No puse objeciones. Cuando mis visitantes se fueron escribí en mi diario: «El éxito no está muy lejos».

III

Comencé a entrar en las casas de los campesinos introducido por mis nuevos compañeros y pronto pudimos celebrar un mitin en el distrito de Chishan. Trabajé con el sistema de preguntas y respuestas y hablé de la esclavitud del campo, de la crueldad de los latifundistas y de los caminos para la liberación. Fue un éxito; me pidieron que en el siguiente mitin llevara un gramófono y pusiera música.

Siguieron otros pueblos y todo funcionaba muy bien; pero encontrábamos una traba, en el momento en que les proponíamos que se unieran a la asociación, los campesinos contestaban:

«—Todo está muy bien, si los otros se unen yo lo haré. »—Si van a esperar que otros lo hagan pasarán mil años antes de que alguien se decida a dar el primer paso. Supongan que muchos campesinos están esperando para cruzar el río por un vado, pero todos tienen miedo y nadie se decide a dar el primer paso. Ninguno podrá cruzar el río. Tenemos que cogernos de las manos y empezar a cruzar. Si uno duda, si uno es arrastrado por la corriente, los otros podrán sostenerlo».

El ejemplo funcionó. Les pedía sus nombres y varios aceptaron darlos; comencé a anotar en un pequeño cuaderno. Pero esto provocó recelo. Resolví no anotar nada. El reclutamiento fue de todas maneras muy lento; aunque la propaganda era eficaz, en un mes no habíamos incorporado a la unión a más de treinta miembros.
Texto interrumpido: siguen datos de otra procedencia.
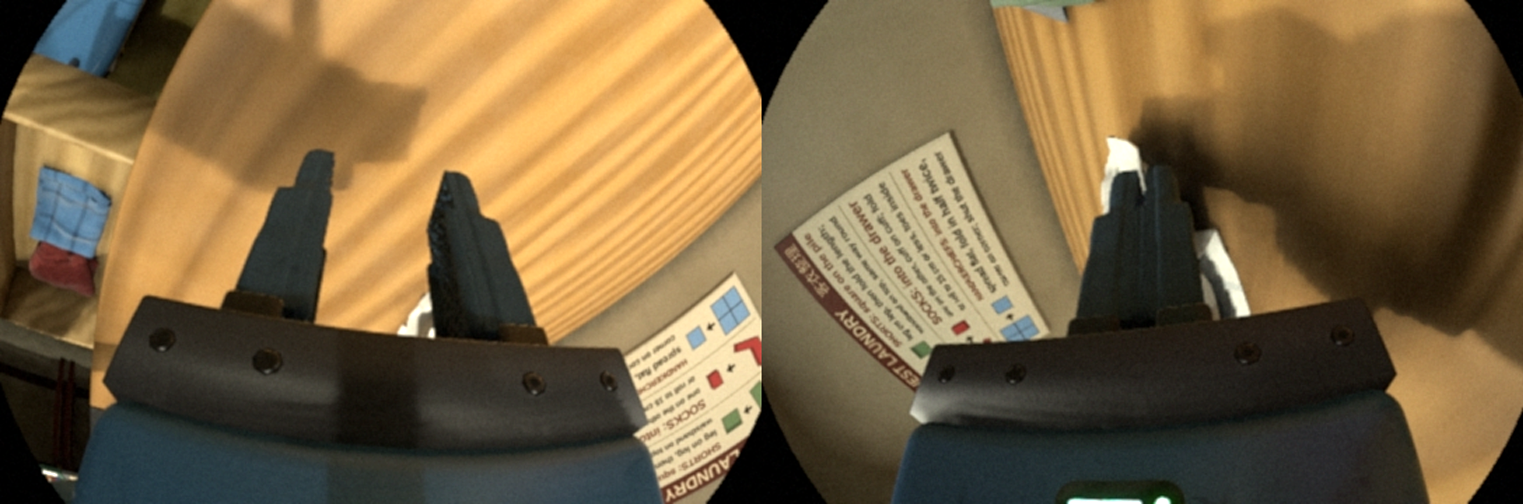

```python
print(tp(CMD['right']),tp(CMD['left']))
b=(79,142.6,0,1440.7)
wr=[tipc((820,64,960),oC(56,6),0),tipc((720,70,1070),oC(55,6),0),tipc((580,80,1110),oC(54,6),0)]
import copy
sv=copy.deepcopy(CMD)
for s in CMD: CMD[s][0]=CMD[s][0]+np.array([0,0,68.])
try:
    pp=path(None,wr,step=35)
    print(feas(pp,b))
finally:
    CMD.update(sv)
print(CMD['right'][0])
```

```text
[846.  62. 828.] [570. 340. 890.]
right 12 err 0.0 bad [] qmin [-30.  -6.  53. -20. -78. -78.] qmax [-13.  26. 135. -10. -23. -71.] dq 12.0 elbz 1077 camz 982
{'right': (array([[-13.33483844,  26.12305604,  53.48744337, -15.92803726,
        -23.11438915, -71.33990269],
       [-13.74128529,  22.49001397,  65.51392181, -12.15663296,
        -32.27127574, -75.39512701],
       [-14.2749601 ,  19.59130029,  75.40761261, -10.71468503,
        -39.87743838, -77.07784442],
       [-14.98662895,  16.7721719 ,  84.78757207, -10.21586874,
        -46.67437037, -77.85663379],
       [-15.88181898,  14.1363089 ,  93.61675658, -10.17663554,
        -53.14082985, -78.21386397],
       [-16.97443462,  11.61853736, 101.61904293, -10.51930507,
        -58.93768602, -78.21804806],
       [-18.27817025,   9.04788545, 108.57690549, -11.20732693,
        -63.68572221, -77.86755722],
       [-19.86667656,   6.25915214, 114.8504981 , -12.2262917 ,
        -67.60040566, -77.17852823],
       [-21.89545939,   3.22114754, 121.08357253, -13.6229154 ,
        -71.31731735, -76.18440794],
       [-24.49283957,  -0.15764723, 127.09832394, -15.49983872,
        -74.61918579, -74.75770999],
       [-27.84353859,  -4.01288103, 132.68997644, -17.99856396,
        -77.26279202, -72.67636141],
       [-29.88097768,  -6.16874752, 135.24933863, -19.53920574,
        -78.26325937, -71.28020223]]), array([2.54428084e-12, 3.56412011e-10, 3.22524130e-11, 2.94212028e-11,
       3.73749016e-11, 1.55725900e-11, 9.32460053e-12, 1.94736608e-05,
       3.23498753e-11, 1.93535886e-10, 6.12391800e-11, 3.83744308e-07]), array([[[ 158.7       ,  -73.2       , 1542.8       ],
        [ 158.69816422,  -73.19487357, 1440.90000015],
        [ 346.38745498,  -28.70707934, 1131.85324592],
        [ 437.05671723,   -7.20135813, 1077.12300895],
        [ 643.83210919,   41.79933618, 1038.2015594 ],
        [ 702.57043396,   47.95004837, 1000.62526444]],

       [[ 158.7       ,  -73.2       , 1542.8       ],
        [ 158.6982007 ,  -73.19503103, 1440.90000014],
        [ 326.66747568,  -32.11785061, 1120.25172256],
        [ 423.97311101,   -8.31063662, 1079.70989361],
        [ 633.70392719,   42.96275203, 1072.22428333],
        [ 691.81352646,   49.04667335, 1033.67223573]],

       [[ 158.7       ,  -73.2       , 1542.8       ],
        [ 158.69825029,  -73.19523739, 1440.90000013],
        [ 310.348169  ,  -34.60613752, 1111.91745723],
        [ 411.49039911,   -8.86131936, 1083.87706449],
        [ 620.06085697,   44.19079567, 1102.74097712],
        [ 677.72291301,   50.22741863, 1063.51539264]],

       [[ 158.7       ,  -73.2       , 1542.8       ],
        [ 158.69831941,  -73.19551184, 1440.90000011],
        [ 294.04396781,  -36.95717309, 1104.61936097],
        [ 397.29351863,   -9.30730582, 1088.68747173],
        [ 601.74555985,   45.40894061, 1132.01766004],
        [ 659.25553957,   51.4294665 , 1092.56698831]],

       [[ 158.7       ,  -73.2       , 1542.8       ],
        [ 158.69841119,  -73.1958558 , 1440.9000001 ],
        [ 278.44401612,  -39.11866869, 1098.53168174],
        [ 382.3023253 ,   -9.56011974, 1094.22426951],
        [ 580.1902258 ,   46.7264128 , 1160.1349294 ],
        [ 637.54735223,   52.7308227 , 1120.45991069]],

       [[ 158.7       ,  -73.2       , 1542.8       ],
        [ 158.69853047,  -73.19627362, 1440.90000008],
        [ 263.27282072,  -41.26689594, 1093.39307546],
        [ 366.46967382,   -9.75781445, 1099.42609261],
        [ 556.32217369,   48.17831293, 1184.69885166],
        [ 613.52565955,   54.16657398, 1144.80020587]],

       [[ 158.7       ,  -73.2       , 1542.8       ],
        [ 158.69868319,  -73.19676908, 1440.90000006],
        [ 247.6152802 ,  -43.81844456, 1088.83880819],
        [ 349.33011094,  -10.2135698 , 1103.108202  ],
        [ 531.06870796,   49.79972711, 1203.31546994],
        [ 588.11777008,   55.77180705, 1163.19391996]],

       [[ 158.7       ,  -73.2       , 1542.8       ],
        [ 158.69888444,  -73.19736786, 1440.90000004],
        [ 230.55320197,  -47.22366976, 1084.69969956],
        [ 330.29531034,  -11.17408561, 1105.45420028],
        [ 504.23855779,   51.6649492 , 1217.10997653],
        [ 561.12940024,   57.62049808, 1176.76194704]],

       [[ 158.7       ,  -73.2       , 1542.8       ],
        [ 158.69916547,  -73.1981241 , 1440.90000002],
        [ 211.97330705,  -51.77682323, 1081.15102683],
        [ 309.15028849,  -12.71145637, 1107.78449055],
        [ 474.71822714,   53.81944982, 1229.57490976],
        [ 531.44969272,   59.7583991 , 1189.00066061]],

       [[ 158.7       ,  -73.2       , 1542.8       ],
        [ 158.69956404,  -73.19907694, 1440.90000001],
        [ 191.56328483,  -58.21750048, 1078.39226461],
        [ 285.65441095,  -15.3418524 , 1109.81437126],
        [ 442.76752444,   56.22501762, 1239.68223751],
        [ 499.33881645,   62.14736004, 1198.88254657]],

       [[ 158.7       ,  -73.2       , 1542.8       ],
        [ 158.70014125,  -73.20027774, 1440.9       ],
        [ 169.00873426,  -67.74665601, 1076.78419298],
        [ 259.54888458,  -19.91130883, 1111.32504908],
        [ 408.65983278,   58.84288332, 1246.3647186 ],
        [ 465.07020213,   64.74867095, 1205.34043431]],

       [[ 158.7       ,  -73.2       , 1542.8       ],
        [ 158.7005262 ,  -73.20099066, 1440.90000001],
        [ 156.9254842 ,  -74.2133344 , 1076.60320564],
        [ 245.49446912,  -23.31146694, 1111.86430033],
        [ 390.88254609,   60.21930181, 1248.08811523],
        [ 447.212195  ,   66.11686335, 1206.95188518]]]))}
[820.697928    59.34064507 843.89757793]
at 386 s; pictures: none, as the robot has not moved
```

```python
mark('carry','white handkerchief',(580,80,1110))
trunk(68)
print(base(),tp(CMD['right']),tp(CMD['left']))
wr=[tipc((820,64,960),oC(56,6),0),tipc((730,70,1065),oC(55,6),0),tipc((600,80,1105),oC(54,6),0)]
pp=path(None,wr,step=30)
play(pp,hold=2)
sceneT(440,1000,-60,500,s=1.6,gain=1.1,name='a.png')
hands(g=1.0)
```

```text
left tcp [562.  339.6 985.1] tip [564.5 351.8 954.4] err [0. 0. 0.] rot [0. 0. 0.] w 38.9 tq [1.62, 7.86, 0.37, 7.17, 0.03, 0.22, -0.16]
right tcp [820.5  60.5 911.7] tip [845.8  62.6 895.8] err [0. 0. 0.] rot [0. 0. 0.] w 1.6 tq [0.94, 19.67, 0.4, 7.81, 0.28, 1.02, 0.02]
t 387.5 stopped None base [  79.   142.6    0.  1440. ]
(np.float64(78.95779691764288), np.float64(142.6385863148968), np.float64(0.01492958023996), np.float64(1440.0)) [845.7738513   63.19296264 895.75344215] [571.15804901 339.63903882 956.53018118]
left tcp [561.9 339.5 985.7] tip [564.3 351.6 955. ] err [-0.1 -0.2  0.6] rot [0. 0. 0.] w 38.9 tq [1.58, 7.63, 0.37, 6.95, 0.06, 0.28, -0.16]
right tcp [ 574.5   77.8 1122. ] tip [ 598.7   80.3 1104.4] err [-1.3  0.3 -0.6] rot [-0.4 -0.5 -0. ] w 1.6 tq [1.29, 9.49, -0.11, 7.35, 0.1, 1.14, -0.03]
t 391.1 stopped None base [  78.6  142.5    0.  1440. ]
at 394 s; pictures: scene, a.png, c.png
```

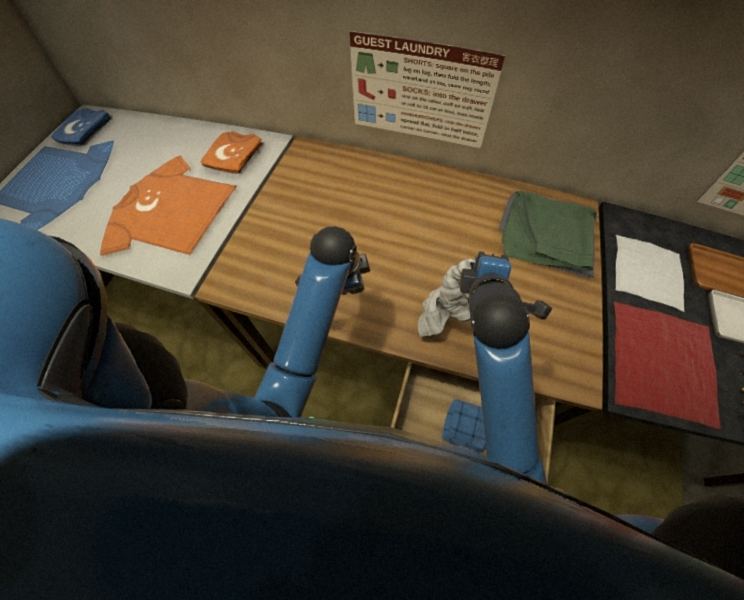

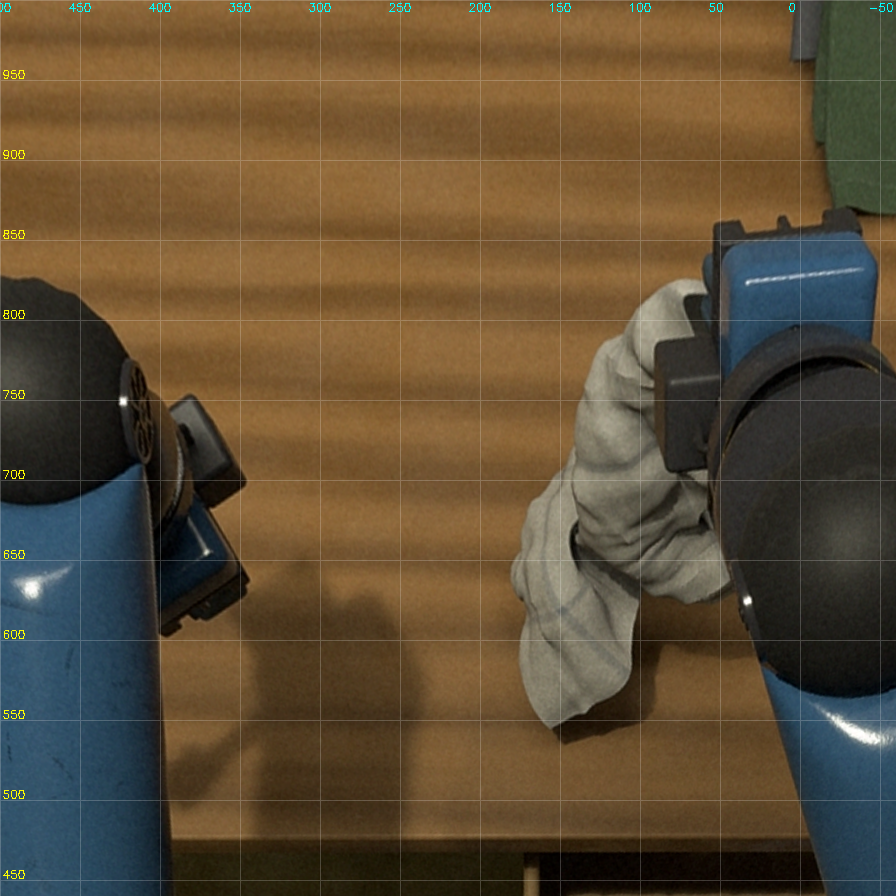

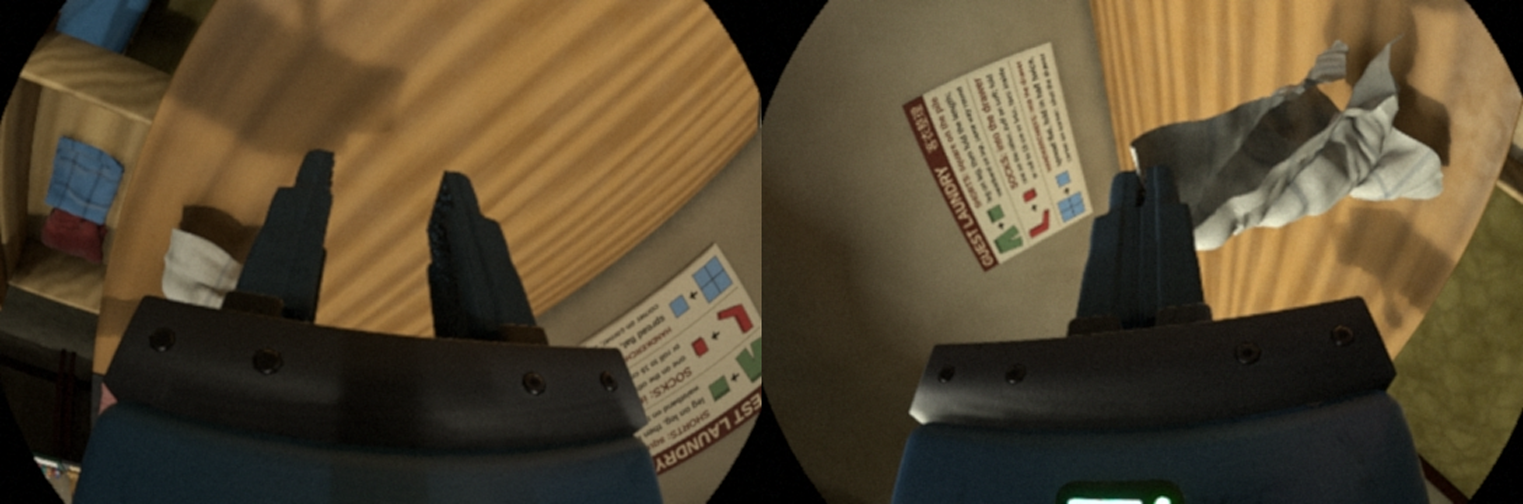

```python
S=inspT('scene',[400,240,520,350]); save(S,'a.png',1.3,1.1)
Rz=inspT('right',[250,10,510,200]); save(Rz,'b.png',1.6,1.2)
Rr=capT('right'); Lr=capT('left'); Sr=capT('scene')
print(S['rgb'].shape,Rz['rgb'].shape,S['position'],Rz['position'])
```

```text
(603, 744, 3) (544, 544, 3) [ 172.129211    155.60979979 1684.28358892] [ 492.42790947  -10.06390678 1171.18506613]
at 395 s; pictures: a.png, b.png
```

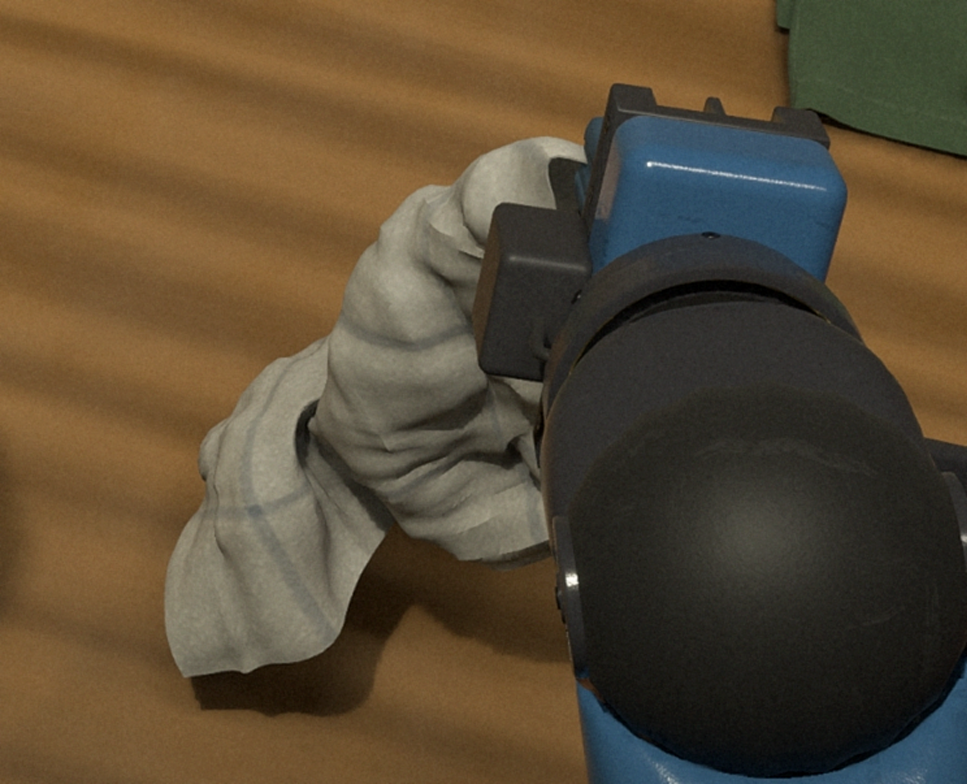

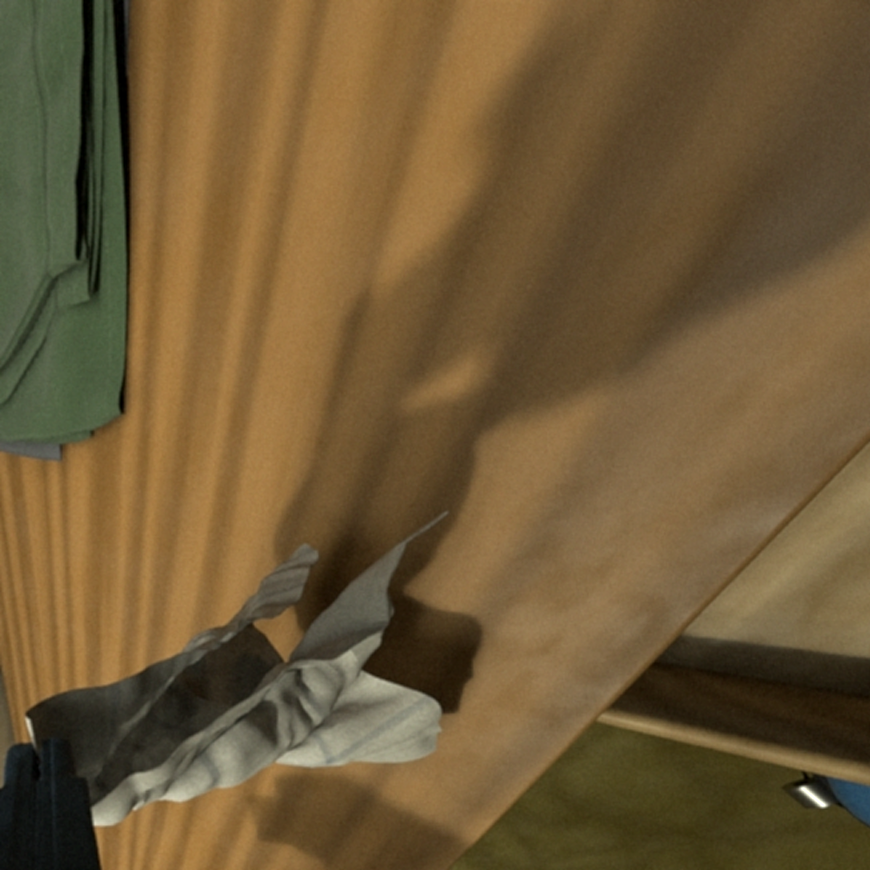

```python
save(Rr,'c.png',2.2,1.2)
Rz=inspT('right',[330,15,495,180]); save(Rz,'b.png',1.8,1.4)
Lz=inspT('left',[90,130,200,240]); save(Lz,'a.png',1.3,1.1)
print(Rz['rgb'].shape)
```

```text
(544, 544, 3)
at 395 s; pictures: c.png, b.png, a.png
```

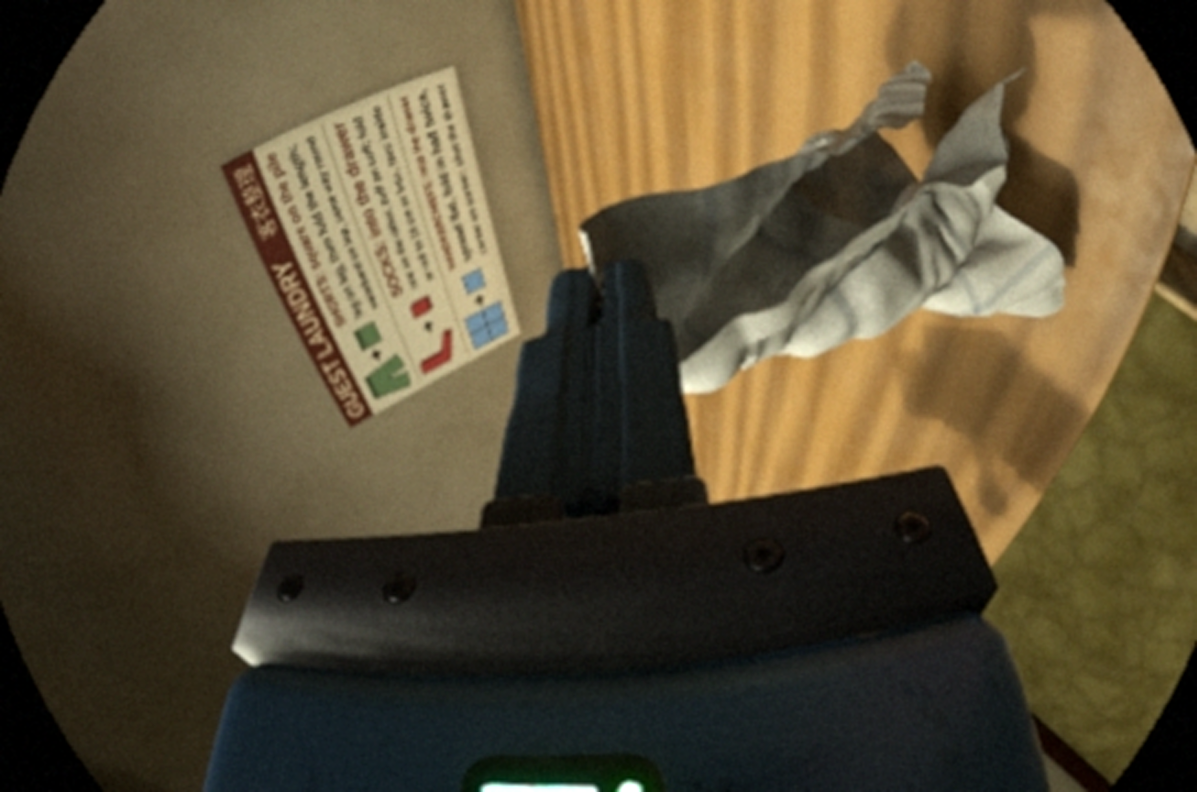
Un hecho extraño rompió la inercia del proceso. Actuamos en un conflicto entre dos familias que estaban a punto de acuchillarse porque se acusaban de la muerte de una niña. La intervención de nuestro grupo impidió que la cosa fuera a mayores y al mismo tiempo nos enfrentamos al delegado de los latifundistas que quería intervenir sacándole dinero a ambas familias y casi lo apaleamos. Eso hizo que nuestro prestigio creciera enormemente y comenzaron a adherirse nuevos miembros.

Hicimos nuestras primeras reglas. Ninguno de los miembros de nuestra unión podría tomar en renta la tierra que antes tenía otro campesino, aunque así nos lo propusieran los latifundistas; aquel que cometiera este error sería gravemente multado. Los miembros de la unión frenaban el aumento de rentas y conseguían nuevas tierras a aquellos que eran desplazados. Nuestras acciones impidieron en varios distritos el aumento de las rentas, al evitar la competencia entre los propios campesinos.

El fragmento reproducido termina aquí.